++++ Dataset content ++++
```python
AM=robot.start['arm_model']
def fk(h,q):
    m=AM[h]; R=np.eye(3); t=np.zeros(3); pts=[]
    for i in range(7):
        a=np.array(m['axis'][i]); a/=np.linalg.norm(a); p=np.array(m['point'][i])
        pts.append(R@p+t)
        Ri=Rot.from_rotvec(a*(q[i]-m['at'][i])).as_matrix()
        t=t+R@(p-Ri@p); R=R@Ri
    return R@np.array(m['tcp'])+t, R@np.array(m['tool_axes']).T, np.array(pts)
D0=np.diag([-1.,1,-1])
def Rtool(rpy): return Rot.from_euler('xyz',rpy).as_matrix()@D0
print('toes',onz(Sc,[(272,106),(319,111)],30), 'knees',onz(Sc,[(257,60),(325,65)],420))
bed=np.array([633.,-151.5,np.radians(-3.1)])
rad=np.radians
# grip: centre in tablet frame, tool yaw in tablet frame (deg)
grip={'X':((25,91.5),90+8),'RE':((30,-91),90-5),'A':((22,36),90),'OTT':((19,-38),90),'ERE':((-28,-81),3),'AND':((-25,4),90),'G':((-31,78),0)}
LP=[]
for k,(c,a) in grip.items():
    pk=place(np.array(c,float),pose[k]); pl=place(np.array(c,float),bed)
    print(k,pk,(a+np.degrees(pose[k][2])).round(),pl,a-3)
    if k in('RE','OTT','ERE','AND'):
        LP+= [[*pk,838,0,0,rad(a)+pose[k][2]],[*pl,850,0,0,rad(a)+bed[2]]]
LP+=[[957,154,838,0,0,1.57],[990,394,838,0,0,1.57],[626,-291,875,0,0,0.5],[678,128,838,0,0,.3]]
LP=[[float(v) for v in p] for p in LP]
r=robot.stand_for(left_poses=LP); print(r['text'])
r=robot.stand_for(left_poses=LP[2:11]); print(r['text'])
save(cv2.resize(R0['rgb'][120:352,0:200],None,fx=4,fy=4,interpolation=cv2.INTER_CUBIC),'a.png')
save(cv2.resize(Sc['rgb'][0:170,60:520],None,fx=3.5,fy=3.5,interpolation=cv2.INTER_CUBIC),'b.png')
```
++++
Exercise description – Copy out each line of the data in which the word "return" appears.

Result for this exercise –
    return R@np.array(m['tcp'])+t, R@np.array(m['tool_axes']).T, np.array(pts)
def Rtool(rpy): return Rot.from_euler('xyz',rpy).as_matrix()@D0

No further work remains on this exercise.